The PiS were quick to contrast the way the killer of a staff member was being handled to the way former PiS government officials were treated. 

Former deputy justice minister Sebastian Kaleta said that the government clearly felt “the opposition should go to prison and a murderer should go free”. Maciej Wąsik MEP wondered if Cyba’s release was a “part of the government’s plans to reduce Poland’s prison population by 20,000 inmates”. 

The matter came to a head during a parliamentary session when PiS leader Kaczyński linked the release of Cyba with what he called “sadism” regarding suspects allied to PiS. 

The opposition leader asked for a parliamentary debate on the way the Tusk government was treating such suspects and whether this was consistent with democratic norms. 

“What is the relationship between humanitarianism and sadism under the Tusk government?” Kaczyński asked.

“On the one hand, we have a ‘humanitarian decision’ to release a murderer, Ryszard Cyba.
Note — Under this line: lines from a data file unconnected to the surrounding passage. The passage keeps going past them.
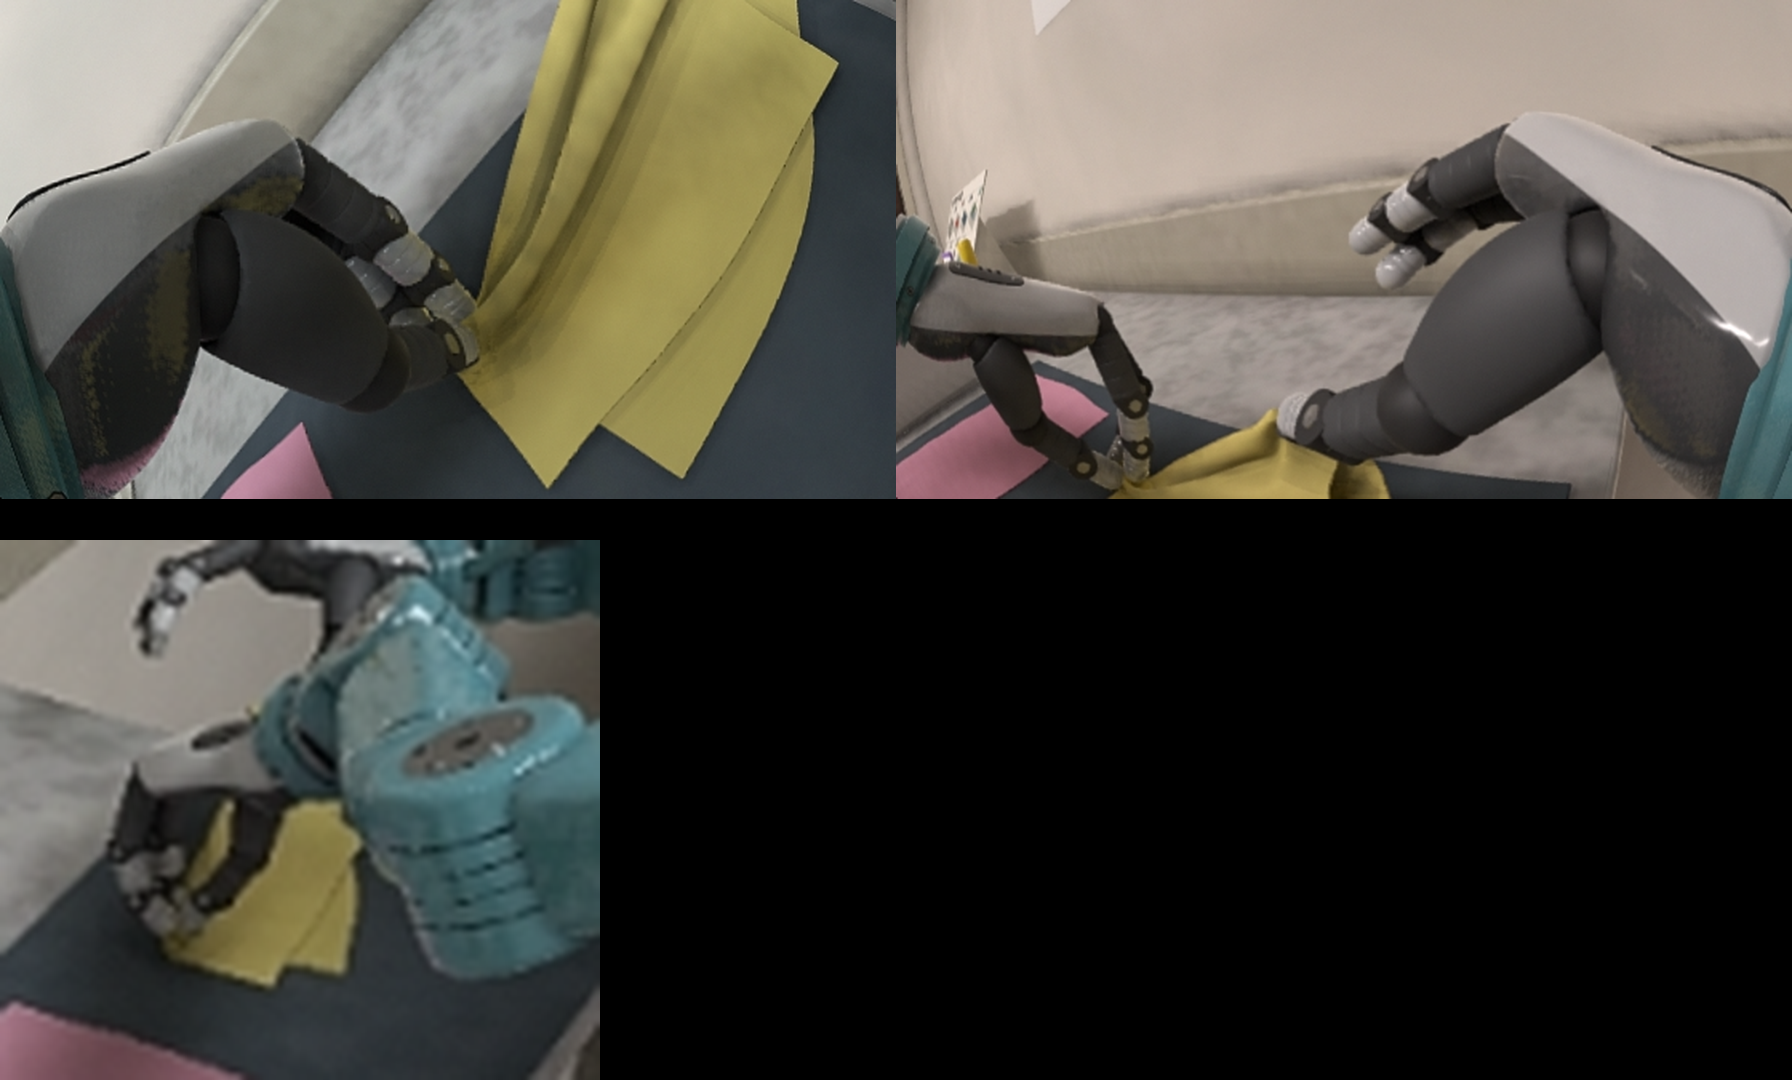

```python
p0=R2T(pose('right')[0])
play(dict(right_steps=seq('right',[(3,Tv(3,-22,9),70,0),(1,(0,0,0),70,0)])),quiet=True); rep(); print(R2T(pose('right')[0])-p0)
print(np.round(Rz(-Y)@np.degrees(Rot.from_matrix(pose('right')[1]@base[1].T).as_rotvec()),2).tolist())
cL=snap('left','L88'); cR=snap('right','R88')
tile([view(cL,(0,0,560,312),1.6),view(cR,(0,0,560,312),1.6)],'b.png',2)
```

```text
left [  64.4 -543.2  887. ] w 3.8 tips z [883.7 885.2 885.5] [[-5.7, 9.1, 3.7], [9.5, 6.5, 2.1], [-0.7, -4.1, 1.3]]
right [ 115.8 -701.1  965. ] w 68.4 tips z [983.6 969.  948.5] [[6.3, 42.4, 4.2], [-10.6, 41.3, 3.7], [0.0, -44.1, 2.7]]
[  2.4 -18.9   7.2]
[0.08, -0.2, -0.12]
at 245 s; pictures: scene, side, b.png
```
On the other we have abuse of women being detained for long periods not being able to care for their children and the death of my colleague Barbara Skrzypek driven by a disgraceful long interrogation even though she was not a suspect,” he said.

He was referring to the fact that a woman who had worked in a senior position for former PiS prime minister Mateusz Morawiecki was being held on suspicion of corruption having had her feet and hands cuffed during the arrest. She was also reportedly being denied the possibility of regular contact with her autistic teenage son who, during the period of her detention, has attempted suicide. 

The former Morawiecki aides’ lawyers have reported that the prosecutors have now moved to take her child into protective custody while the child’s mother continued to be detained and questioned about her alleged role in soliciting bribes.

According to Tusk’s attorney and MP Roman Giertych, that situation could “end at once if she had the sense to co-operate and turn state witness revealing who she had taken bribes for”.  

Elsewhere, Barbara Skrzypek, a close aide of Kaczyński, was questioned for several hours about what she knew about her boss’s role in the alleged solicitation of bribes from an Austrian developer. 

Skrzypek had reportedly asked for the presence of an attorney because she was in poor health but that was denied by the public prosecutor, while lawyers representing the accuser were present.

She died of a heart attack two days after her interrogation.